Best described by one reviewer as “a film without a constituency”, The Lone Ranger works overtime to alienate any constituency it might have had in theory. Within the first fifteen minutes we are shown The Lone Ranger and Tonto robbing a bank, and the man behind The Lone Ranger’s mask is established as irreligious. Ha, ha! The filmmakers want us to know right off that this is not going to be “your grandpa’s type of Western” — which is, of course, the only kind of Western anybody wants to see.
We still long for the moral values, for the heroic role models, that Westerns once supplied, and whenever a modern Western mocks those things, it flops at the box office — just as The Lone Ranger flopped. (The film lost approximately $150 million dollars overall for Walt Disney Pictures.)
You can make a funny Western, a Western that pokes fun at Western clichés, without being cynical about the tradition, but being cynical about the tradition is the mark of hipness for a modern Western.

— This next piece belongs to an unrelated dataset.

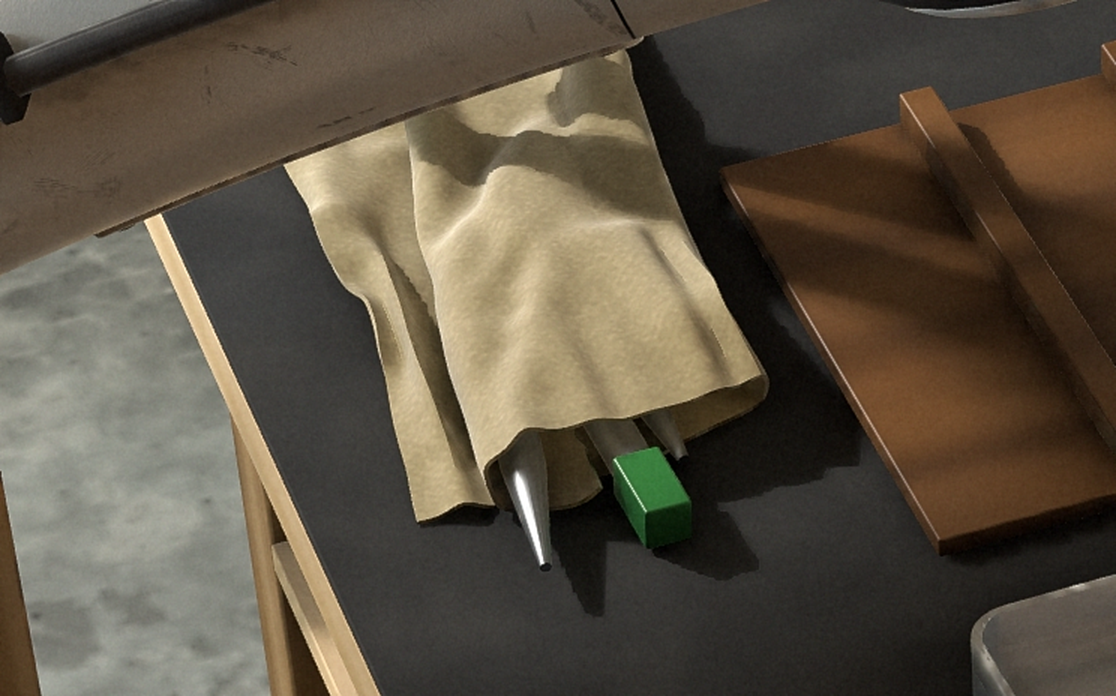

The only people who find this sort of cynicism amusing are the Hollywood hipsters who make such films.
There are some funny things in the film. There are some beautiful shots that reference classic Westerns like The Searchers. There are some thrilling action sequences — or action sequences that would be thrilling if they didn’t rely so obviously on CGI. Directors with big budgets just never know where to stop with the CGI stuff — it’s like a drug. Watching a man sit a horse well as he rides through beautiful country is always exciting, cinematically. Watching a man sit a horse indifferently as he rides in front of a green screen is just not the same.
The people who made this movie made the delightful Pirates Of the Caribbean, which is also a goof on an old movie genre. The Lone Ranger must have seemed like a cinch follow-up, goofing on a different old movie genre. But people care about Westerns in a way they don’t care about pirate movies. It was a fatal miscalculation not to understand this.
Those who want to brave a viewing of The Lone Ranger should know that it’s one of those movies that gets worse and worse the longer it goes on, and it goes on for two and half hours — time enough to get really, really bad, swirling deeper and deeper into incoherence and silliness, all at a breakneck pace.